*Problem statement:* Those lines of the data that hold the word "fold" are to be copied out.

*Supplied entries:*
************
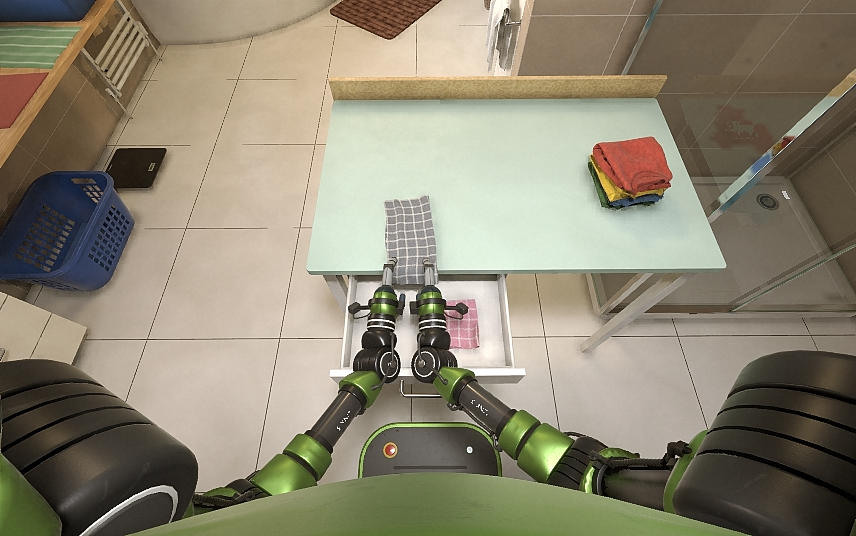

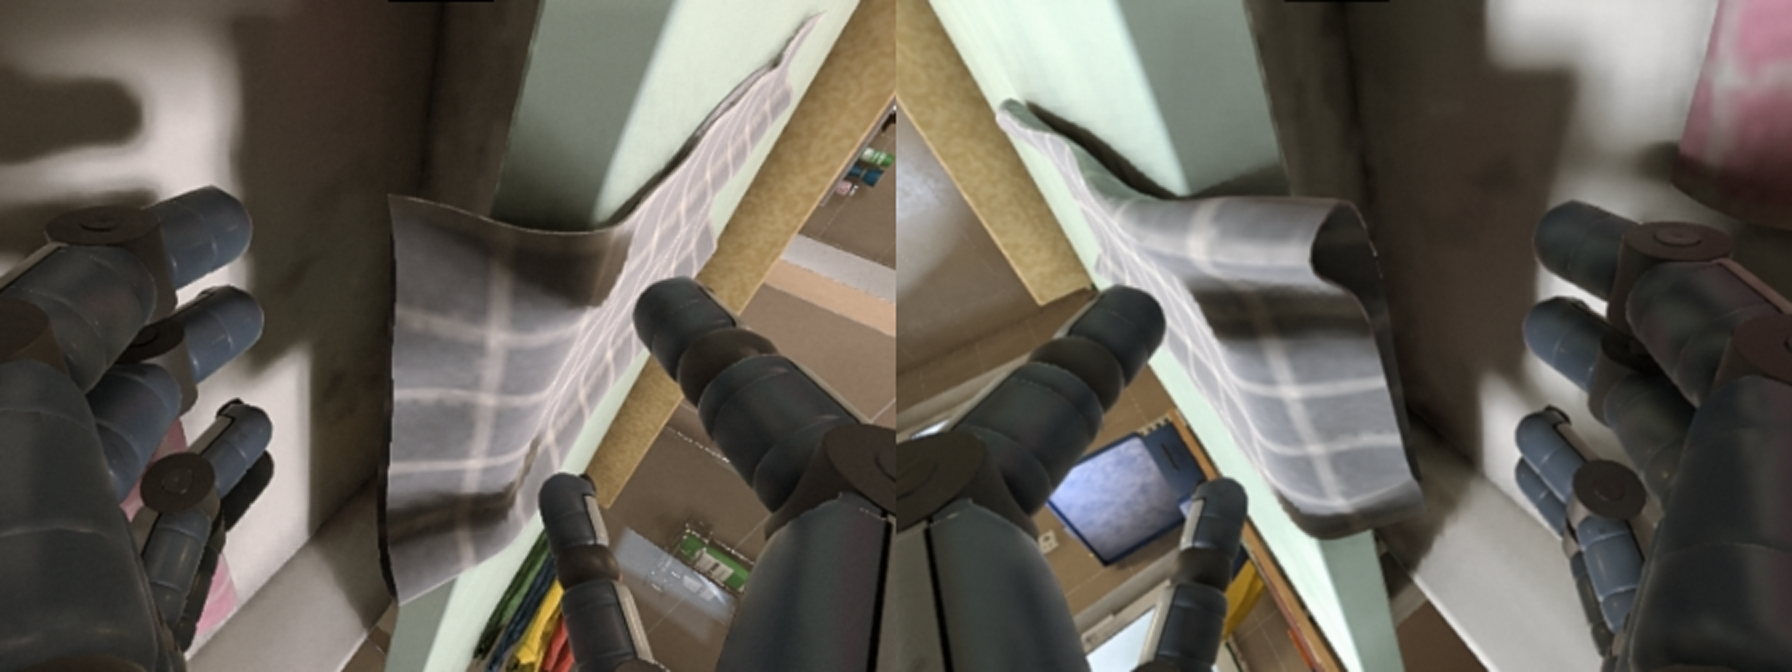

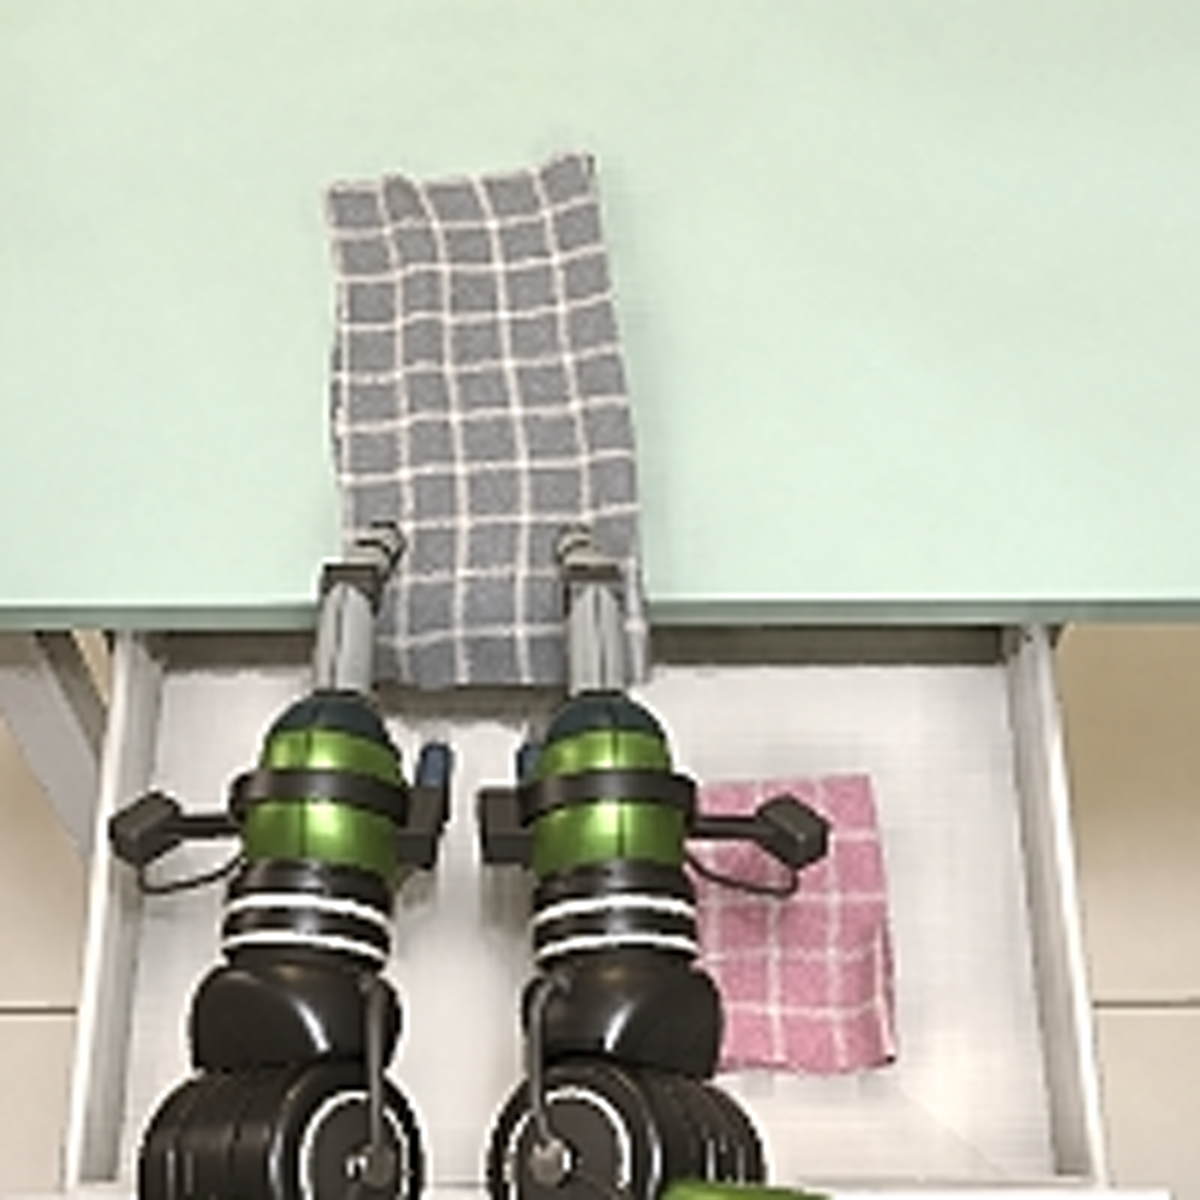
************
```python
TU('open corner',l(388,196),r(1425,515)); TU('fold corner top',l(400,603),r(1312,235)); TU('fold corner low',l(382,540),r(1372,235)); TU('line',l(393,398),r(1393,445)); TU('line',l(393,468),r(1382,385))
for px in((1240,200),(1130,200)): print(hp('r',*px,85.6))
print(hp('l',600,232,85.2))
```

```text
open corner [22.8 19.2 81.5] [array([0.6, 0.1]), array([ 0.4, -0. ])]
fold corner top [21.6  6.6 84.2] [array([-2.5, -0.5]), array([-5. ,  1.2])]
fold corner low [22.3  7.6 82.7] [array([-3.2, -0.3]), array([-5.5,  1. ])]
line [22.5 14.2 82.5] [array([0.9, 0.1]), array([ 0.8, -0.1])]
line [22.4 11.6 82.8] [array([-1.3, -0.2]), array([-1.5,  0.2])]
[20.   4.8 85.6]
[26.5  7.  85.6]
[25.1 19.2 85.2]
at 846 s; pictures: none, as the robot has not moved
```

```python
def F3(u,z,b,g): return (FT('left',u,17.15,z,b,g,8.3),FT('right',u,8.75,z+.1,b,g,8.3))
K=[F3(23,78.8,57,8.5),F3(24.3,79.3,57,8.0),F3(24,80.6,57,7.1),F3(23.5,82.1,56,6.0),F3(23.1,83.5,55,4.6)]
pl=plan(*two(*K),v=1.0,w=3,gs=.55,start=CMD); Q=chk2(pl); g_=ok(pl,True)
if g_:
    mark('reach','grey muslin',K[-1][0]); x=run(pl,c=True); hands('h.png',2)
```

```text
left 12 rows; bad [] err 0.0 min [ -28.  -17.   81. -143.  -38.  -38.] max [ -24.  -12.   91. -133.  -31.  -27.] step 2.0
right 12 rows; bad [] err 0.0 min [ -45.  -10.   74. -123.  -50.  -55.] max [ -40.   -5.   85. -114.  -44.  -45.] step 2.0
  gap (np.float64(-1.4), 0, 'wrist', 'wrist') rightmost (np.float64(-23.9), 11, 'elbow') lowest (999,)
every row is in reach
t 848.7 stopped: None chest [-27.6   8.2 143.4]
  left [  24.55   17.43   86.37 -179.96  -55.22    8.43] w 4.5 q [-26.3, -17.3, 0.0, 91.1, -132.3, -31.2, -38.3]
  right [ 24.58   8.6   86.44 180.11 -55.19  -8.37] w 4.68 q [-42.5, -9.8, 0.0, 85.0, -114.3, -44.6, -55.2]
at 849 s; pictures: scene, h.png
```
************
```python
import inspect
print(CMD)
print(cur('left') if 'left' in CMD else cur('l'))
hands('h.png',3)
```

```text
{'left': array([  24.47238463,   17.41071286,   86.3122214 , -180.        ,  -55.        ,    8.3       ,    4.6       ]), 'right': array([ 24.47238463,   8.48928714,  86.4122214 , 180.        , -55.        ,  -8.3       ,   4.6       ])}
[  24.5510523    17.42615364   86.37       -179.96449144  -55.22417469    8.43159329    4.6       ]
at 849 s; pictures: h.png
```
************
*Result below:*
TU('open corner',l(388,196),r(1425,515)); TU('fold corner top',l(400,603),r(1312,235)); TU('fold corner low',l(382,540),r(1372,235)); TU('line',l(393,398),r(1393,445)); TU('line',l(393,468),r(1382,385))
fold corner top [21.6  6.6 84.2] [array([-2.5, -0.5]), array([-5. ,  1.2])]
fold corner low [22.3  7.6 82.7] [array([-3.2, -0.3]), array([-5.5,  1. ])]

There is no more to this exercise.